It was a special day for this writer. Separated by the wall and the pandemic, it had been forever since I’d seen Pancho, our first partner in Mexico. From the start of ABB, in 2019 when we volunteers first began to do arts outreach in the streets, Pancho, a frontline nurse at the border and a great friend to the people, was the first to jump in and help us organize, translate, and build trust.  Whenever we felt like we couldn’t do enough, Pancho reminded us: “Poco a poco” – you do what you can.

Pancho and Me

Speaking of doing enough, the families that we served that day were under a roof and had blankets to ward against the cold while they waited at the port of entry. By contrast, families with little or nothing are being dropped off now by the cartels at remote areas along the wall. They are desperate. Every day, local helpers try to bring enough blankets, warm clothing, food, and water to families stranded at the wall. We all do whatever we can. Please consider donating directly to our helpers on the front lines:

The Green Valley – Sahuarita Samaritans

No More Deaths – No Mas Muertos

Tucson Samaritans

Humane Borders

Creative Community at the Shelter

After all of the Arte y actividades were passed out, we went to the posada celebration at the shelter La Casa de las Misericordia y Todas Naciones. Las Posadas is a traditional Mexican religious festival commemorating Mary and Joseph’s migration from Nazareth to Bethlehem in search of a safe place for Mary to give birth to Jesus. In addition to tamales and traditional drinks, shelter youth gifted all the visitors with sweet performances and dancing. Whenever I visit this shelter, I always leave feeling invigorated and spiritually replenished. It’s like drinking the purest water from a deep well of friendship and family.

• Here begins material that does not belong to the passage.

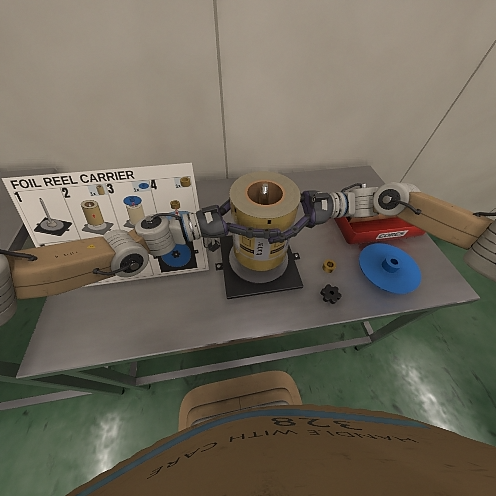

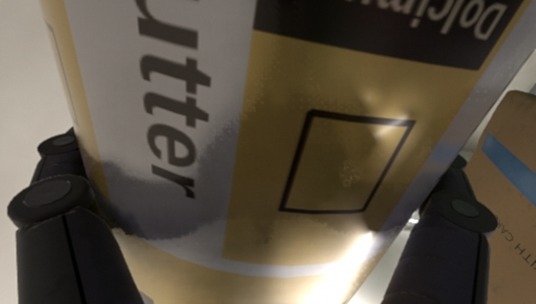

The littles and their teachers for Las Posadas at la Casa de las Misericordia y Todas Naciones. Their costumes, including the girl’s skirts, were created from brown wrapping paper.

The shelter’s weaving studio Artisans Beyond Borders established in the summer of 2023 in collaboration with shelter staff, allows guests quiet respite, focus, and flow. Guests have learned the basic techniques and best practices for handlooming patterned mug rugs (coasters), Diamond Twill bookmarks, and more. One-of-a-kind and limited, some can be found for sale in the office at the shelter. They are also offered for donation while supplies last at ArtisansBeyondBorders.org website.

Hand-loomed Mug Rugs woven by guests at the shelter

Diamond Twill Bookmarks handwoven by guests

One of the coolest skills that guests picked up this year was backstrap weaving taught by Karen, an ABB volunteer from Marana who has studied with master weavers around the world.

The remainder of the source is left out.